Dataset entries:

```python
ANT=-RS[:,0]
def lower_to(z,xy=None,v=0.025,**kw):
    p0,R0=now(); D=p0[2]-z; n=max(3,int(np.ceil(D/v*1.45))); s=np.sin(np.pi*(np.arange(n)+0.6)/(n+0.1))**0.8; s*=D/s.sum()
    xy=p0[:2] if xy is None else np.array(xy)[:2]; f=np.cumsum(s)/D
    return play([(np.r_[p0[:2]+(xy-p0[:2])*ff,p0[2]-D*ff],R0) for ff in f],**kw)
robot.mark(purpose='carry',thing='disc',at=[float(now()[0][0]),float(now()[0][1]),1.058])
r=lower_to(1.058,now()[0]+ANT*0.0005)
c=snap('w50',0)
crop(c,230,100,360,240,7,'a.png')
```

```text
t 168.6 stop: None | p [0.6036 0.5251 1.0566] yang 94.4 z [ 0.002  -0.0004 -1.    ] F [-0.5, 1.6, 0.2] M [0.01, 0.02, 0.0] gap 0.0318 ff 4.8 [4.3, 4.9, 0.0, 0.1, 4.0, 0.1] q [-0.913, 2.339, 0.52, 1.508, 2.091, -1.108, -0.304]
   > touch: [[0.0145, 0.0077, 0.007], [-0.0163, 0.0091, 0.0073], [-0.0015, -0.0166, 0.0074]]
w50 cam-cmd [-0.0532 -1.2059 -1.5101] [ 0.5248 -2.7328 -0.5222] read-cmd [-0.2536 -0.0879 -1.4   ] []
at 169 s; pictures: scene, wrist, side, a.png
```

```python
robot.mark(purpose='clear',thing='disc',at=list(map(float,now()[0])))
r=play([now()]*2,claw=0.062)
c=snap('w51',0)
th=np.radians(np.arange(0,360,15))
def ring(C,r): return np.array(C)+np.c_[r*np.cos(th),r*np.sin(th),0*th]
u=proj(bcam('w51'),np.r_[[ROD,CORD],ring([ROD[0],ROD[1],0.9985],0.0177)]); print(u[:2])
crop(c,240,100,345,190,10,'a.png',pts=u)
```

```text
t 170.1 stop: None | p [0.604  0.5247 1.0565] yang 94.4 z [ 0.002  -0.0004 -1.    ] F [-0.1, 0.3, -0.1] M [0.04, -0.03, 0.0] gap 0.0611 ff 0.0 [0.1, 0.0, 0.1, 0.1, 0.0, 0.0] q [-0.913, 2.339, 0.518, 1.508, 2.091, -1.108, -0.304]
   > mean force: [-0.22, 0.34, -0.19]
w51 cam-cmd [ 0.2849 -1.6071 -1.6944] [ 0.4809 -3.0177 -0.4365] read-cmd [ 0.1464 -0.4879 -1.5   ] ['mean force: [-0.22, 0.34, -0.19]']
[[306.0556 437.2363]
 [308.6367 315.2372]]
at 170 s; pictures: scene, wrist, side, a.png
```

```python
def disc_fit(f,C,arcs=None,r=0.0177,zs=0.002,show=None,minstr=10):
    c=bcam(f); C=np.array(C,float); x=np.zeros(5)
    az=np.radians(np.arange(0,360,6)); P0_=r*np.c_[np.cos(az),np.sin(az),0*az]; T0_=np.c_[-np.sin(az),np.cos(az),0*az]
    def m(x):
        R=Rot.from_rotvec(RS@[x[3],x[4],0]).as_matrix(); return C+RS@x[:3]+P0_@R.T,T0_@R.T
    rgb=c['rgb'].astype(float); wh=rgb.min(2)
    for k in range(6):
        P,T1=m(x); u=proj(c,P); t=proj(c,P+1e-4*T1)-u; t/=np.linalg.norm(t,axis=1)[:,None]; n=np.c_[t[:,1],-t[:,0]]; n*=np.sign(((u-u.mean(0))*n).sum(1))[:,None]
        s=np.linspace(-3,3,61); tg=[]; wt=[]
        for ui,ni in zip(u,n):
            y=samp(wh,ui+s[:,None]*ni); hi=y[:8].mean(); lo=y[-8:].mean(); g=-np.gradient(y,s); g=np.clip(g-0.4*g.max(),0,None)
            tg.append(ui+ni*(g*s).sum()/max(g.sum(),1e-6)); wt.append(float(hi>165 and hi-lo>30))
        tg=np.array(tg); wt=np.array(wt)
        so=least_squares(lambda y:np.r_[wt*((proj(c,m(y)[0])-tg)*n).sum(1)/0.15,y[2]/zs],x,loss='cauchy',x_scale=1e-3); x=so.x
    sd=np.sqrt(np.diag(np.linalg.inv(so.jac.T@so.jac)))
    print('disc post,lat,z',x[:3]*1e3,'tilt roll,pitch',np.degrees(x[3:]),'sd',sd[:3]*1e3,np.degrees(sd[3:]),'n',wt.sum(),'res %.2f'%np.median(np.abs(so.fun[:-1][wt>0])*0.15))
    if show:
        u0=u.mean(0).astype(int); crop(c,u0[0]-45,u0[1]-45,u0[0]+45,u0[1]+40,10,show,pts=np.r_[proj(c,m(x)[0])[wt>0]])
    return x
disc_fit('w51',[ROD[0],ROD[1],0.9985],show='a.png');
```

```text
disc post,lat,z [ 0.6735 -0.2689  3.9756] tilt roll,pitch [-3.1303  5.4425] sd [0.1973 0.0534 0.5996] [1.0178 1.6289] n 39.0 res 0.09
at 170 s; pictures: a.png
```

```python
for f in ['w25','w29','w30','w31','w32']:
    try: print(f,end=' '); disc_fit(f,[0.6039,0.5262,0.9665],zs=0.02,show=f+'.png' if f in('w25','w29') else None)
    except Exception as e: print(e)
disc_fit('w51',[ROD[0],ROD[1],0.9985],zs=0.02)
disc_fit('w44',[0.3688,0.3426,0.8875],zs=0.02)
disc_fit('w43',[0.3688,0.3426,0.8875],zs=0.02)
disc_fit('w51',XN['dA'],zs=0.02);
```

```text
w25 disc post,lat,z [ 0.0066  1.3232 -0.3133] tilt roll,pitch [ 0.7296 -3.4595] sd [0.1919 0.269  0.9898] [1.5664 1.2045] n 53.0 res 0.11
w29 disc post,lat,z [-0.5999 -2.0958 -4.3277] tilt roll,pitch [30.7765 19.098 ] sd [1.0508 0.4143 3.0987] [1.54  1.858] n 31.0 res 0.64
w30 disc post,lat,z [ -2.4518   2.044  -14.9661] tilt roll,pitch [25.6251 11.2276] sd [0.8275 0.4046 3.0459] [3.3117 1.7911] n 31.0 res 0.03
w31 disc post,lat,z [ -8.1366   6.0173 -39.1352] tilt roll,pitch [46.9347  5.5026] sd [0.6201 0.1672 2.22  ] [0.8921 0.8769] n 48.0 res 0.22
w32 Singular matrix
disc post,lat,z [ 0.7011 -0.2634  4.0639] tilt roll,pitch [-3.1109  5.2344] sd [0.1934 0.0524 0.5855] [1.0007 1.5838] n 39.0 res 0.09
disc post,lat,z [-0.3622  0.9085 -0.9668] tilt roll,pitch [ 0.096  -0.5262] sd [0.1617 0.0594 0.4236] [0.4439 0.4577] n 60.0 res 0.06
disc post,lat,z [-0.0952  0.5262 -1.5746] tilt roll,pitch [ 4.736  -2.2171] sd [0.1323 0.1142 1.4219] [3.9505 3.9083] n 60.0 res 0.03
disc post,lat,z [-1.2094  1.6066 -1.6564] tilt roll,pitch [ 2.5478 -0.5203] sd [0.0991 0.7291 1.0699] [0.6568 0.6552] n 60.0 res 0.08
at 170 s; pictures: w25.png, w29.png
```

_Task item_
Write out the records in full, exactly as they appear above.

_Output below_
```python
ANT=-RS[:,0]
def lower_to(z,xy=None,v=0.025,**kw):
    p0,R0=now(); D=p0[2]-z; n=max(3,int(np.ceil(D/v*1.45))); s=np.sin(np.pi*(np.arange(n)+0.6)/(n+0.1))**0.8; s*=D/s.sum()
    xy=p0[:2] if xy is None else np.array(xy)[:2]; f=np.cumsum(s)/D
    return play([(np.r_[p0[:2]+(xy-p0[:2])*ff,p0[2]-D*ff],R0) for ff in f],**kw)
robot.mark(purpose='carry',thing='disc',at=[float(now()[0][0]),float(now()[0][1]),1.058])
r=lower_to(1.058,now()[0]+ANT*0.0005)
c=snap('w50',0)
crop(c,230,100,360,240,7,'a.png')
```

```text
t 168.6 stop: None | p [0.6036 0.5251 1.0566] yang 94.4 z [ 0.002  -0.0004 -1.    ] F [-0.5, 1.6, 0.2] M [0.01, 0.02, 0.0] gap 0.0318 ff 4.8 [4.3, 4.9, 0.0, 0.1, 4.0, 0.1] q [-0.913, 2.339, 0.52, 1.508, 2.091, -1.108, -0.304]
   > touch: [[0.0145, 0.0077, 0.007], [-0.0163, 0.0091, 0.0073], [-0.0015, -0.0166, 0.0074]]
w50 cam-cmd [-0.0532 -1.2059 -1.5101] [ 0.5248 -2.7328 -0.5222] read-cmd [-0.2536 -0.0879 -1.4   ] []
at 169 s; pictures: scene, wrist, side, a.png
```

```python
robot.mark(purpose='clear',thing='disc',at=list(map(float,now()[0])))
r=play([now()]*2,claw=0.062)
c=snap('w51',0)
th=np.radians(np.arange(0,360,15))
def ring(C,r): return np.array(C)+np.c_[r*np.cos(th),r*np.sin(th),0*th]
u=proj(bcam('w51'),np.r_[[ROD,CORD],ring([ROD[0],ROD[1],0.9985],0.0177)]); print(u[:2])
crop(c,240,100,345,190,10,'a.png',pts=u)
```

```text
t 170.1 stop: None | p [0.604  0.5247 1.0565] yang 94.4 z [ 0.002  -0.0004 -1.    ] F [-0.1, 0.3, -0.1] M [0.04, -0.03, 0.0] gap 0.0611 ff 0.0 [0.1, 0.0, 0.1, 0.1, 0.0, 0.0] q [-0.913, 2.339, 0.518, 1.508, 2.091, -1.108, -0.304]
   > mean force: [-0.22, 0.34, -0.19]
w51 cam-cmd [ 0.2849 -1.6071 -1.6944] [ 0.4809 -3.0177 -0.4365] read-cmd [ 0.1464 -0.4879 -1.5   ] ['mean force: [-0.22, 0.34, -0.19]']
[[306.0556 437.2363]
 [308.6367 315.2372]]
at 170 s; pictures: scene, wrist, side, a.png
```

```python
def disc_fit(f,C,arcs=None,r=0.0177,zs=0.002,show=None,minstr=10):
    c=bcam(f); C=np.array(C,float); x=np.zeros(5)
    az=np.radians(np.arange(0,360,6)); P0_=r*np.c_[np.cos(az),np.sin(az),0*az]; T0_=np.c_[-np.sin(az),np.cos(az),0*az]
    def m(x):
        R=Rot.from_rotvec(RS@[x[3],x[4],0]).as_matrix(); return C+RS@x[:3]+P0_@R.T,T0_@R.T
    rgb=c['rgb'].astype(float); wh=rgb.min(2)
    for k in range(6):
        P,T1=m(x); u=proj(c,P); t=proj(c,P+1e-4*T1)-u; t/=np.linalg.norm(t,axis=1)[:,None]; n=np.c_[t[:,1],-t[:,0]]; n*=np.sign(((u-u.mean(0))*n).sum(1))[:,None]
        s=np.linspace(-3,3,61); tg=[]; wt=[]
        for ui,ni in zip(u,n):
            y=samp(wh,ui+s[:,None]*ni); hi=y[:8].mean(); lo=y[-8:].mean(); g=-np.gradient(y,s); g=np.clip(g-0.4*g.max(),0,None)
            tg.append(ui+ni*(g*s).sum()/max(g.sum(),1e-6)); wt.append(float(hi>165 and hi-lo>30))
        tg=np.array(tg); wt=np.array(wt)
        so=least_squares(lambda y:np.r_[wt*((proj(c,m(y)[0])-tg)*n).sum(1)/0.15,y[2]/zs],x,loss='cauchy',x_scale=1e-3); x=so.x
    sd=np.sqrt(np.diag(np.linalg.inv(so.jac.T@so.jac)))
    print('disc post,lat,z',x[:3]*1e3,'tilt roll,pitch',np.degrees(x[3:]),'sd',sd[:3]*1e3,np.degrees(sd[3:]),'n',wt.sum(),'res %.2f'%np.median(np.abs(so.fun[:-1][wt>0])*0.15))
    if show:
        u0=u.mean(0).astype(int); crop(c,u0[0]-45,u0[1]-45,u0[0]+45,u0[1]+40,10,show,pts=np.r_[proj(c,m(x)[0])[wt>0]])
    return x
disc_fit('w51',[ROD[0],ROD[1],0.9985],show='a.png');
```

```text
disc post,lat,z [ 0.6735 -0.2689  3.9756] tilt roll,pitch [-3.1303  5.4425] sd [0.1973 0.0534 0.5996] [1.0178 1.6289] n 39.0 res 0.09
at 170 s; pictures: a.png
```

```python
for f in ['w25','w29','w30','w31','w32']:
    try: print(f,end=' '); disc_fit(f,[0.6039,0.5262,0.9665],zs=0.02,show=f+'.png' if f in('w25','w29') else None)
    except Exception as e: print(e)
disc_fit('w51',[ROD[0],ROD[1],0.9985],zs=0.02)
disc_fit('w44',[0.3688,0.3426,0.8875],zs=0.02)
disc_fit('w43',[0.3688,0.3426,0.8875],zs=0.02)
disc_fit('w51',XN['dA'],zs=0.02);
```

```text
w25 disc post,lat,z [ 0.0066  1.3232 -0.3133] tilt roll,pitch [ 0.7296 -3.4595] sd [0.1919 0.269  0.9898] [1.5664 1.2045] n 53.0 res 0.11
w29 disc post,lat,z [-0.5999 -2.0958 -4.3277] tilt roll,pitch [30.7765 19.098 ] sd [1.0508 0.4143 3.0987] [1.54  1.858] n 31.0 res 0.64
w30 disc post,lat,z [ -2.4518   2.044  -14.9661] tilt roll,pitch [25.6251 11.2276] sd [0.8275 0.4046 3.0459] [3.3117 1.7911] n 31.0 res 0.03
w31 disc post,lat,z [ -8.1366   6.0173 -39.1352] tilt roll,pitch [46.9347  5.5026] sd [0.6201 0.1672 2.22  ] [0.8921 0.8769] n 48.0 res 0.22
w32 Singular matrix
disc post,lat,z [ 0.7011 -0.2634  4.0639] tilt roll,pitch [-3.1109  5.2344] sd [0.1934 0.0524 0.5855] [1.0007 1.5838] n 39.0 res 0.09
disc post,lat,z [-0.3622  0.9085 -0.9668] tilt roll,pitch [ 0.096  -0.5262] sd [0.1617 0.0594 0.4236] [0.4439 0.4577] n 60.0 res 0.06
disc post,lat,z [-0.0952  0.5262 -1.5746] tilt roll,pitch [ 4.736  -2.2171] sd [0.1323 0.1142 1.4219] [3.9505 3.9083] n 60.0 res 0.03
disc post,lat,z [-1.2094  1.6066 -1.6564] tilt roll,pitch [ 2.5478 -0.5203] sd [0.0991 0.7291 1.0699] [0.6568 0.6552] n 60.0 res 0.08
at 170 s; pictures: w25.png, w29.png
```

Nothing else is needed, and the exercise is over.